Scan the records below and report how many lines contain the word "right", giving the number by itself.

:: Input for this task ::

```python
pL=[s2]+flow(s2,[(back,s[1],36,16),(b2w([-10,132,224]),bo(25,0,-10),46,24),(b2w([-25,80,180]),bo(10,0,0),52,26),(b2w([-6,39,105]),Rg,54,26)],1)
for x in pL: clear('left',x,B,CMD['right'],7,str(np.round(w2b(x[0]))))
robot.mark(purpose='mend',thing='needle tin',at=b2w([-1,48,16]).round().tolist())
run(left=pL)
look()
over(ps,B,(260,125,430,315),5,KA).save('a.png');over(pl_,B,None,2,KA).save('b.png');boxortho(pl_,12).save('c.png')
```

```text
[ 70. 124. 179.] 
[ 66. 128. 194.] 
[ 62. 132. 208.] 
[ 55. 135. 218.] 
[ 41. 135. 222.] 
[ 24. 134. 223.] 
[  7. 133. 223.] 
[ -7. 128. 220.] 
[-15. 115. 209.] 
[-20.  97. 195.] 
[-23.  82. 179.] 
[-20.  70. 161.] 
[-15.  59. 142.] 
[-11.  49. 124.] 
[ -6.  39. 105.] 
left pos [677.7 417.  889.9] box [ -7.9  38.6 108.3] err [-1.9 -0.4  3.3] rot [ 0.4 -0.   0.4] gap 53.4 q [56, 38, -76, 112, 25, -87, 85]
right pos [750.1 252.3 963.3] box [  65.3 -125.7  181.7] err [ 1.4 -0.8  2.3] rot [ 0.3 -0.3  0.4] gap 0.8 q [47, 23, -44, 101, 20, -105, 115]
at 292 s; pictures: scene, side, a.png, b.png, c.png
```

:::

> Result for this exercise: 2